The awakening stakeholders starts to represent important challenges to multinationals operating in the emerging markets. In 2011 ConocoPhillips was obligated to pay 21 Chinese fisherman over the oil spill in Bohai Bay. Multinationals continue facing labor-related incidents in India and in other emerging markets.
Detoxifying global leadership
Interestingly, also the quest for happiness of common people as the ultimate goal of managers and leaders is coming from the emerging markets. A group of Indian researchers on leadership, Dr. Pritam Singh, Dr. Asha Bhandarker and Dr. Snigdha Rai, recently published a book “The Leadership Odyssey” about the need for modern managers to move from “darkness to light”, from toxic leadership driven by ambition, greed and “willingness to go to any extent to maximize their wealth at the expense of all stakeholders” to virtuousness that combines the focus on business with equally important concern for the well-being of people. Based on their coaching experience with many CEOs and quantitative research results, the researchers conclude that while many modern managers dangerously oscillate between toxic leadership and virtuous leadership, there is a strong deficit of management tools and societal value systems to guide them in their daily decisions. Toxic leaders are arrogant, blaming others, self-opinionated and close-minded, creating insecurity among people, manipulative, unreliable, abusive and ill-tempered.
Virtuous leaders are humble, empowering, respectful about the dignity of others, providing the sense of direction, good listeners, approachable, ethical, honest, dynamic and radiating positive energy.
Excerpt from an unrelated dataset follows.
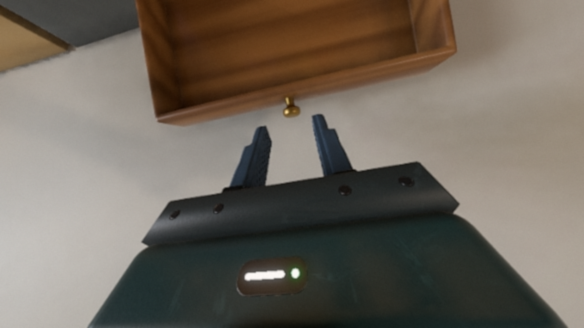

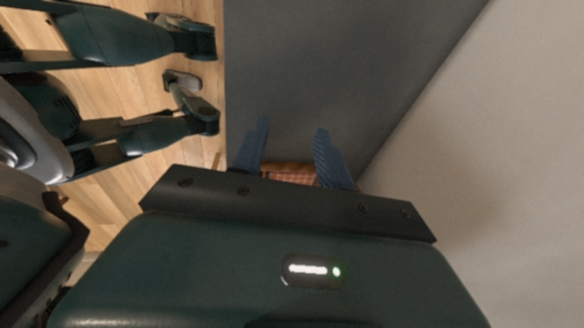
The study describes the frequency of toxic and virtuous leaders across industries and age groups, and depicts the first most important steps that all managers have to make in their journey towards “illuminated” leadership: stop living “mechanically” and in “autopilot” mode, start reflecting about how their minds daily suppress many uncomfortable truths and aim to achieve a holistic health of all the four areas of selves: physical, emotional, intellectual and spiritual. The results of this statistical analysis of leadership profiles conducted in India with Indian CEOs and top managers seem paradoxically global, despite all the swords broken in favour of cross-cultural differences in leadership styles.
Most of previous posts of this column traditionally concluded with a series of recommendations of how to deal with a variety of differences and barriers managers have to deal with when crossing the borders of their domestic markets. This time I would like to leave the patient readers with a quote from Buddha cited in The Leadership Odyssey book that provides with a common global answer to most of managerial dilemmas related to social adaptation, be it on the domestic or on a far-away markets: “Hold to the truth within yourselves as to the only lamp”.